Aveva quattro anni quando debuttò in un teatrino d'infimo ordine: il Masaniello a Porta Capuana (una baracca costruita dal padre, vestiarista teatrale), dove sostituì il cantante Carlo Ciofi, ammalatosi.

Raffaele Viviani (Castellammare di Stabia, 10 gennaio 1888 – Napoli, 22 marzo 1950))  divenne in breve uno dei più grandi attori e autori del novecento, un commediografo innovatore che rappresentava  una società profondamente sofferente in un dialetto fortemente contrastato dal regime fascista. 
Numerosi i tagli della censura ai suoi scritti ma, il censore, qualche volta, restituiva un copione scabroso con una nota al margine: «Si autorizza la rappresentazione solo se recitato dall'attore Viviani».



Era un attore complesso e dotato, con quell'eccezionale maschera capace di assumere mille sembianze e mille espressioni, sovente senza neppure l'ausilio del trucco, con quella sua figura sottile e scattante, capace di impersonare un giovanotto oppure un vecchio cadente. Capace di interpretare con tanta efficacia sentimenti semplici e complesse passioni.
Egli  odiava ogni forma di faciloneria e di improvvisazione e, fin dall'inizio della sua attività nel teatro di prosa, impose a se stesso e agli attori della propria compagnia un rigore interpretativo e una fedeltà al testo scritto che erano assolutamente sconosciuti nel teatro napoletano di allora. 




Viviani è presente in alcuni film ma l'unico che è possibile vedere oggi in DVD (ammesso che lo troviate)  è La Tavola Dei Poveri


Spesso Viviani scriveva di notte dopo lo spettacolo,  dirigeva le prove della compagnia durante le mattinate seguenti e  iniziava a recitare lui stesso nel pomeriggio per finire dopo la mezzanotte, ora in cui, insieme con l'impresario,  faceva i conti con l'amministratore e finalmente si concedeva due o tre ore di sonno. 
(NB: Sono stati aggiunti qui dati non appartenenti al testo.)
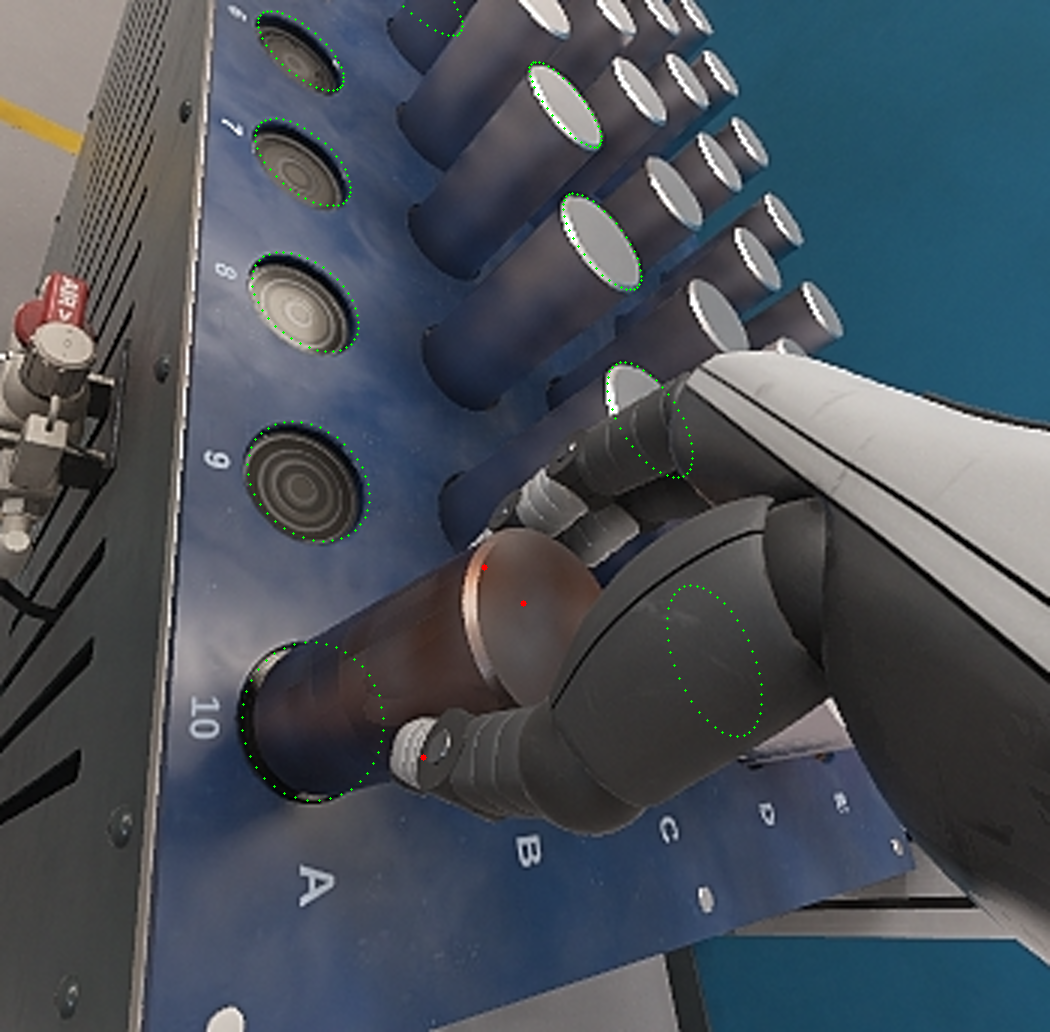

 Viviani, come anche  De Filippo, rappresentano consapevolmente, una rottura più che una continuità rispetto ad una tradizione relativa alla maschera di Pulcinella che essi, così come per tutto il teatro tradizionale,  considerano arcaica e di cui cercano, piuttosto, di capirne il significato e la funzione. 






La morte del padre lasciò la piccola famiglia in una situazione difficilissima.
Il piccolo Papiluccio, era il suo soprannomefattosi coraggio si mise in cerca di una scrittura. 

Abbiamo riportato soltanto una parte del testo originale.